Knee pain

Why stairs bother your knees — and what to try first

Knee pain going up or down stairs is one of the most common complaints in everyday life. It's usually not structural damage — and it's often very manageable with the right approach.

4 min readEveryday knee pain

Why stairs specifically?

Walking on flat ground is relatively low demand for the knee joint. Stairs change everything. Going up places roughly 2–3 times your body weight through the knee. Going down is often worse — the eccentric load on the quadriceps and compressive forces on the kneecap increase significantly.

This is why stairs reveal knee problems that flat-ground walking masks. The increased demand exposes underlying weakness, stiffness, or irritation.

What's usually causing it

Patellofemoral pain (PFPS)

Often called "runner's knee," PFPS involves irritation of the cartilage behind the kneecap. It causes aching pain at the front of the knee, typically worse going downstairs and after prolonged sitting. It responds very well to targeted exercise.

Weak quadriceps and glutes

The muscles around your knee are responsible for absorbing the load of each stair. When they're weak, that load transfers to the joint structures — cartilage, tendons, and the joint capsule — creating inflammation and pain over time.

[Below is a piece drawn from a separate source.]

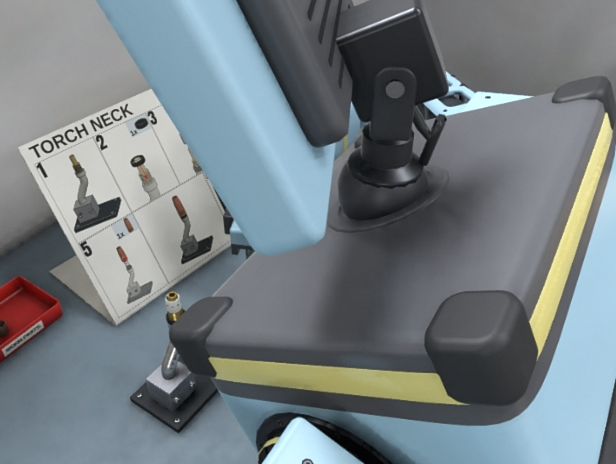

Tight IT band and hip flexors

The iliotibial band runs along the outside of your thigh and connects into the knee. When it's tight, it can alter kneecap tracking and create lateral knee pain, especially prominent on stairs.

Osteoarthritis

In older adults, cartilage wear is a common cause of stair difficulty. Contrary to popular belief, exercise is still one of the most effective treatments — low-impact strengthening can significantly reduce symptoms and improve function.

"The answer to most stair-related knee pain is progressive loading — building strength so the joint is better equipped to handle the demand."

What to try first

1. Straight leg raises

Lie on your back, bend one knee with foot flat, keep the other straight. Slowly raise the straight leg to the height of the bent knee, hold 2 seconds, lower. 3 sets of 15. Builds quad strength without painful knee range.

2. Seated leg extensions

Sitting in a chair, slowly straighten one knee, hold at the top for 3 seconds, slowly lower. The controlled lowering phase is particularly important for stair-related pain. 3 sets of 12–15.

3. Glute bridges

Lie on your back, knees bent, feet flat. Press through your heels and lift your hips until your body forms a straight line from knee to shoulder. Hold 2 seconds. Builds the gluteal strength that takes load off the knee.

4. Step-downs

Stand on the bottom stair on one leg. Slowly lower your other foot toward the floor in a controlled single-leg squat, then return. This is a direct functional exercise for stair pain. Do it slowly and stop if it causes sharp pain.